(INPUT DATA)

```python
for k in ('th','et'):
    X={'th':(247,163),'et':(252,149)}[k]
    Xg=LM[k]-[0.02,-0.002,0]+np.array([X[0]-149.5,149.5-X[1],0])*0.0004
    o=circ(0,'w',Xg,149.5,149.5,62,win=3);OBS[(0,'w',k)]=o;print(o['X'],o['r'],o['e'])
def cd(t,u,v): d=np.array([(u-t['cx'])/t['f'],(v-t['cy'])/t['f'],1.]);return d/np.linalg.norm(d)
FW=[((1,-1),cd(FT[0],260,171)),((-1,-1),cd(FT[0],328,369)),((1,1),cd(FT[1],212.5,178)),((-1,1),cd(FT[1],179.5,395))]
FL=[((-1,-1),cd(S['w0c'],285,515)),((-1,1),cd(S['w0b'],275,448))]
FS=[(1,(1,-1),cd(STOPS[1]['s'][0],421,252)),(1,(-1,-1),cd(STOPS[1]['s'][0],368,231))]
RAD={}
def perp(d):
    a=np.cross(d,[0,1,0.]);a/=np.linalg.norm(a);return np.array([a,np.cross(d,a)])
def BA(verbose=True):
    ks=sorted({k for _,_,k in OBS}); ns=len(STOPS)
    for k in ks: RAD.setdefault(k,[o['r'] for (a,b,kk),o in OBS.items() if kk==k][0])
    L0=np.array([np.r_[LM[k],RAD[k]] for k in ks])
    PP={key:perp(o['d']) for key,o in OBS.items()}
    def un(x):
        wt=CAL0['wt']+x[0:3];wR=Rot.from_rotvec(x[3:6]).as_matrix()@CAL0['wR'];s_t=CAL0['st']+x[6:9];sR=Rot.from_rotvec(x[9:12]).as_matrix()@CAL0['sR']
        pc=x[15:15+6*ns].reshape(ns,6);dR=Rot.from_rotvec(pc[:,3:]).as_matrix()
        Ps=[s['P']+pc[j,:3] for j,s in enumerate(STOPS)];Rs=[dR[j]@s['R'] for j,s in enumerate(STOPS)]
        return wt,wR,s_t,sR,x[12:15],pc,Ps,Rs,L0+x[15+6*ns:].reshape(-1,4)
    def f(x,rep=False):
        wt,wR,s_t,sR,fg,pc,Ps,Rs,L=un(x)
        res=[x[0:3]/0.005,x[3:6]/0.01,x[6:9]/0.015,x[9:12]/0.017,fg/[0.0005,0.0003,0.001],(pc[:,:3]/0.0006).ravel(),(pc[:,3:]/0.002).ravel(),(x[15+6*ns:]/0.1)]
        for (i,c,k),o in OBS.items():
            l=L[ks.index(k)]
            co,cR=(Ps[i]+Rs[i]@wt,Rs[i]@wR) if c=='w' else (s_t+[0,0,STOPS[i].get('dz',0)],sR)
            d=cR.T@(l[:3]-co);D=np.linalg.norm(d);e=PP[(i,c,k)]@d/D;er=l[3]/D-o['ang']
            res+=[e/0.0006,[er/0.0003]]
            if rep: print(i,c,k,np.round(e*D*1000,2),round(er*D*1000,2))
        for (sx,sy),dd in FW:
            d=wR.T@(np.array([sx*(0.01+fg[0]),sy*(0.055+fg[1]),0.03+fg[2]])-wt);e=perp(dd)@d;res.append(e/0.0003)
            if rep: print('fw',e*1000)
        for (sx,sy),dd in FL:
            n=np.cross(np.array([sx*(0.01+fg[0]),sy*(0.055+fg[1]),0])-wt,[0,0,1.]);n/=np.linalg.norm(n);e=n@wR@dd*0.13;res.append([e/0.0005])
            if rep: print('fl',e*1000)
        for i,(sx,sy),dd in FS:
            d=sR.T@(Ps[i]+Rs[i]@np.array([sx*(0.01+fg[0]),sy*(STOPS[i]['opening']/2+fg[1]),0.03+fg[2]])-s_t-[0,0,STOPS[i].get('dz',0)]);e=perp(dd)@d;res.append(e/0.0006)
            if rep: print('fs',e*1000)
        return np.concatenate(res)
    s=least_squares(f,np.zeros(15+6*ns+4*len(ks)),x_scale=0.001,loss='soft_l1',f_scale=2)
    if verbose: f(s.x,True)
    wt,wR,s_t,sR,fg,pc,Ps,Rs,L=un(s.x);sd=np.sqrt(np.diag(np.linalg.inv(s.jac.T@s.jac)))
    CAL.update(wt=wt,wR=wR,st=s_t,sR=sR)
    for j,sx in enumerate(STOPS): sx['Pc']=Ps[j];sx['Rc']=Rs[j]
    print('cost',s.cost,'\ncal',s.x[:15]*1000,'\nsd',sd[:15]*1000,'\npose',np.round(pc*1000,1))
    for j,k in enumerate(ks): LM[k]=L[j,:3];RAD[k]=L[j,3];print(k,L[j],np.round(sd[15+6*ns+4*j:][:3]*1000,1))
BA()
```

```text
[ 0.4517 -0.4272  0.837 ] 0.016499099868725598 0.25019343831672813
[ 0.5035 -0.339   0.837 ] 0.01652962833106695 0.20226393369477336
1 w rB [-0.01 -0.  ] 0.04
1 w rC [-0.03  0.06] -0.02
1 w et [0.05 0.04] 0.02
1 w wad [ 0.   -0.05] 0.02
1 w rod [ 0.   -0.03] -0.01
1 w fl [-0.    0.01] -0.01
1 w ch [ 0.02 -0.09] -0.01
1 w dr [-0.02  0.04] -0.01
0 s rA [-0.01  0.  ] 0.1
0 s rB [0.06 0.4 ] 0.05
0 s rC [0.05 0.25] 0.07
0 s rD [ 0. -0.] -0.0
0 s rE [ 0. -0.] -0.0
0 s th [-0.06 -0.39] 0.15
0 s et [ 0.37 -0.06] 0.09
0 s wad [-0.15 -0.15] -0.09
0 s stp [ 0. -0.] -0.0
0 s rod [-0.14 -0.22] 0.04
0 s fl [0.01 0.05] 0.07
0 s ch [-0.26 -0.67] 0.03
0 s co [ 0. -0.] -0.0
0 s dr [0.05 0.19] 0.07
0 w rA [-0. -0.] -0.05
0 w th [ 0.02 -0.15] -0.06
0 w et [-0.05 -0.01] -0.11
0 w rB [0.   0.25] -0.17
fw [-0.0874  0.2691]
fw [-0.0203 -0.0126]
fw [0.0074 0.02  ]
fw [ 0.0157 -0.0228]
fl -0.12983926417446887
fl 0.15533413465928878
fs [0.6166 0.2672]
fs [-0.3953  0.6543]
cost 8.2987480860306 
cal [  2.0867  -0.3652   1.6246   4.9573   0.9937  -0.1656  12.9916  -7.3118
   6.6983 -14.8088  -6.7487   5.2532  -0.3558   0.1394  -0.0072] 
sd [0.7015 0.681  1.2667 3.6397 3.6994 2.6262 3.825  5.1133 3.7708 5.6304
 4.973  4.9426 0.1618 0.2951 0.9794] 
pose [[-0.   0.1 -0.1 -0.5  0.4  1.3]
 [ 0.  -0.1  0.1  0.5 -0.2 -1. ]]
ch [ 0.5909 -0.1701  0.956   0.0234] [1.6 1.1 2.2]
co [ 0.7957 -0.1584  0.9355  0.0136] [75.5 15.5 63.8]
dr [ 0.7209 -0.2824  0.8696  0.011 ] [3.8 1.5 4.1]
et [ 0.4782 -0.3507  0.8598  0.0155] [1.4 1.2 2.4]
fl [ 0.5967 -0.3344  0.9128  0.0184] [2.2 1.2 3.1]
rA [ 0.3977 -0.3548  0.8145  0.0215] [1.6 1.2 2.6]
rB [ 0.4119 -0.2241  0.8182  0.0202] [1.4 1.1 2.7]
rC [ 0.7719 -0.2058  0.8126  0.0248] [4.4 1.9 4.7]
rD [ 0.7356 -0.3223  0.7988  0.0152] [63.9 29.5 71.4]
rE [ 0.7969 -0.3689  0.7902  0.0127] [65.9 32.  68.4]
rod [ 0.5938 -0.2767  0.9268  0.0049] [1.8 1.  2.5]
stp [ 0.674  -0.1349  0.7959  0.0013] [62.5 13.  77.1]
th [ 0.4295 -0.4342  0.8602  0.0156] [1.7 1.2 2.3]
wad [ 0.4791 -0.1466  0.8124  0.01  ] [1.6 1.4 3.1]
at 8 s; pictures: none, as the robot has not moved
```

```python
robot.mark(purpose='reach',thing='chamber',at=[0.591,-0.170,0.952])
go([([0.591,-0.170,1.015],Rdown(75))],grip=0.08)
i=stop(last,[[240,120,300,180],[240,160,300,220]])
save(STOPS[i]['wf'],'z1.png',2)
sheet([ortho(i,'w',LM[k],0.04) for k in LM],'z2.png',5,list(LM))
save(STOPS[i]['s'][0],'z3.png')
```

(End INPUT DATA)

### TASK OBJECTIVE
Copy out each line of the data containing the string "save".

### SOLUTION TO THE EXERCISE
save(STOPS[i]['wf'],'z1.png',2)
save(STOPS[i]['s'][0],'z3.png')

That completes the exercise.